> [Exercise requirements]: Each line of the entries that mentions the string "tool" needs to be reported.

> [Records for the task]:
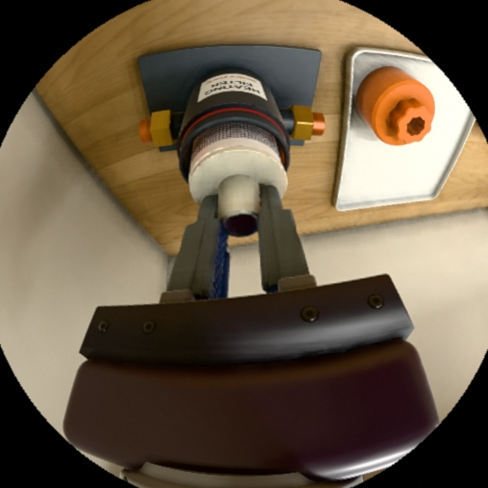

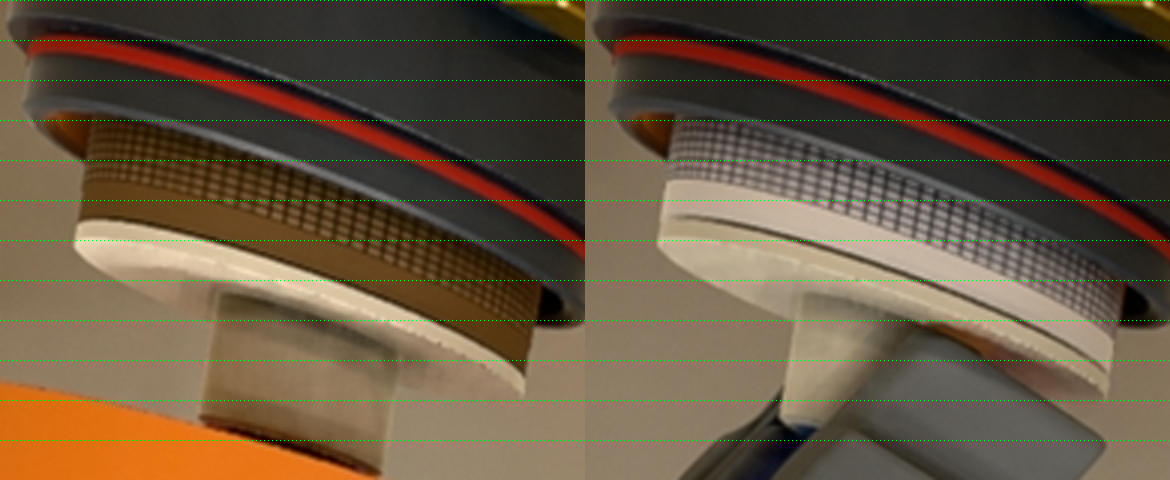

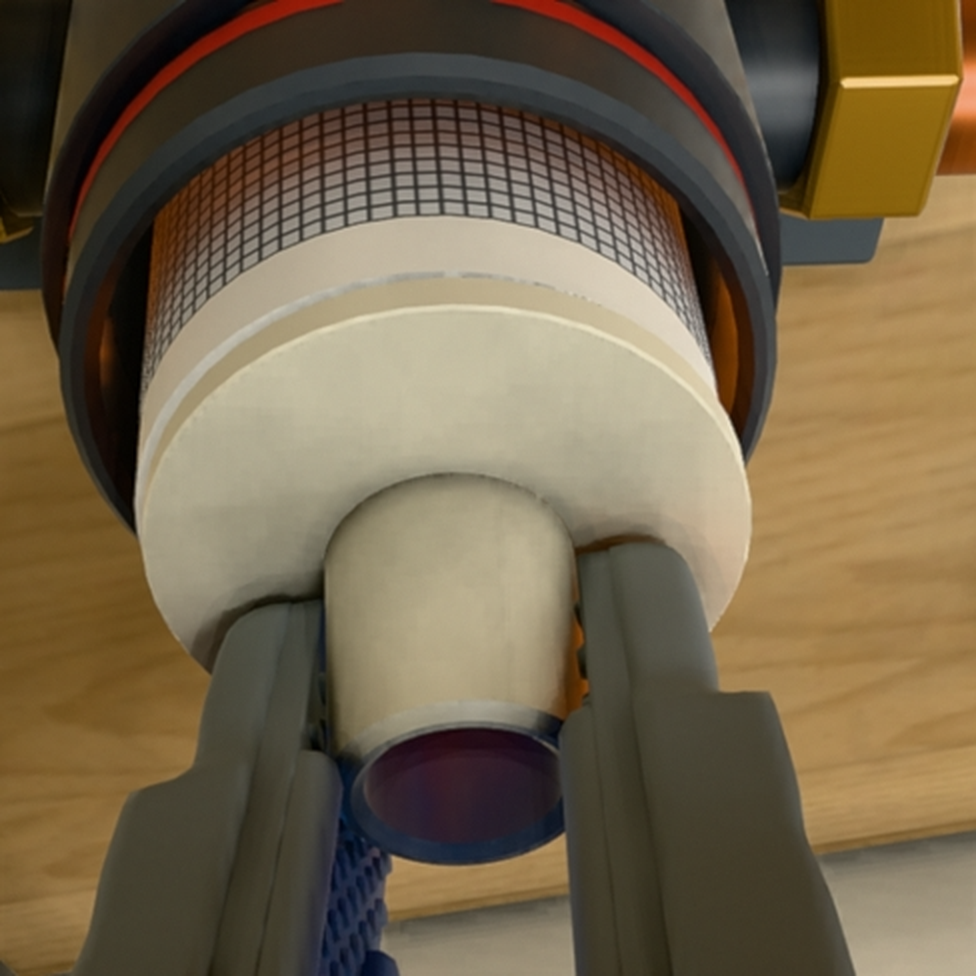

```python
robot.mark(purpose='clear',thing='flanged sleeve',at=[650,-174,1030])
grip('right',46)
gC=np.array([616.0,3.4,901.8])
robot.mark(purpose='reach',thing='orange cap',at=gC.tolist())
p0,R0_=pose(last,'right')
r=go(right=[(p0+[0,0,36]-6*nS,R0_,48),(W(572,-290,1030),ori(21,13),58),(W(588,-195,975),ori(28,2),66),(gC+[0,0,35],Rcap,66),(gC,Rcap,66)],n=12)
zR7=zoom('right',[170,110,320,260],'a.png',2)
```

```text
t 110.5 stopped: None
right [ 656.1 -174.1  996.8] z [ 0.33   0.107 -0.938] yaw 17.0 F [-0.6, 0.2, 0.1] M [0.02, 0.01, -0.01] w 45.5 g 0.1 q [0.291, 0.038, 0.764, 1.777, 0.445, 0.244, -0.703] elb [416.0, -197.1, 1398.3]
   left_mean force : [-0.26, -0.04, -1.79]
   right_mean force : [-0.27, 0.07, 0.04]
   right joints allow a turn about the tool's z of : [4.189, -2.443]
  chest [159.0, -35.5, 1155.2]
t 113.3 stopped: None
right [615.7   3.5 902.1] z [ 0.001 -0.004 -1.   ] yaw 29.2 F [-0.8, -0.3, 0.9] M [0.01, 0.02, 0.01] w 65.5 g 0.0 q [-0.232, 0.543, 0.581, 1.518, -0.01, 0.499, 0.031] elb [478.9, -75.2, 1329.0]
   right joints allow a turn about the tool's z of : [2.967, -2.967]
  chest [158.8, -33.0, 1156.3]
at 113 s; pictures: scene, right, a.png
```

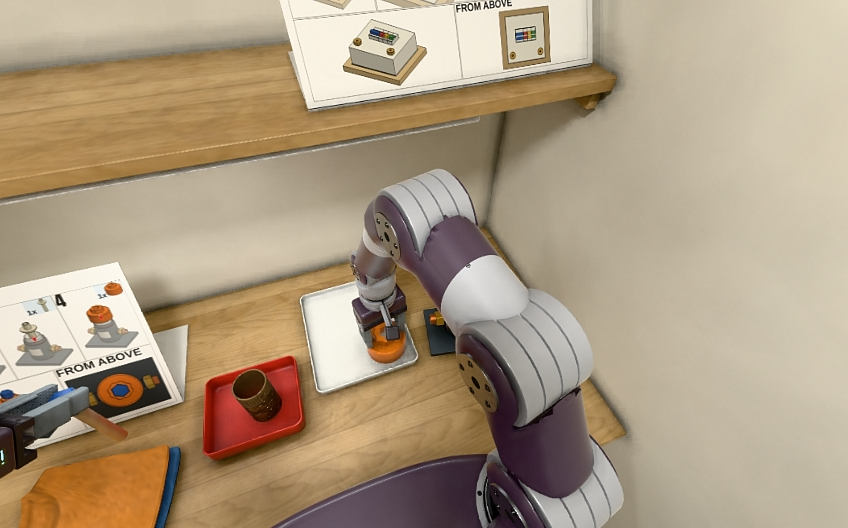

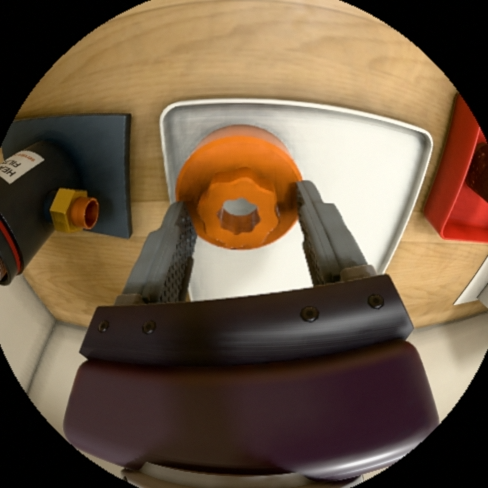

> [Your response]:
   right joints allow a turn about the tool's z of : [4.189, -2.443]
   right joints allow a turn about the tool's z of : [2.967, -2.967]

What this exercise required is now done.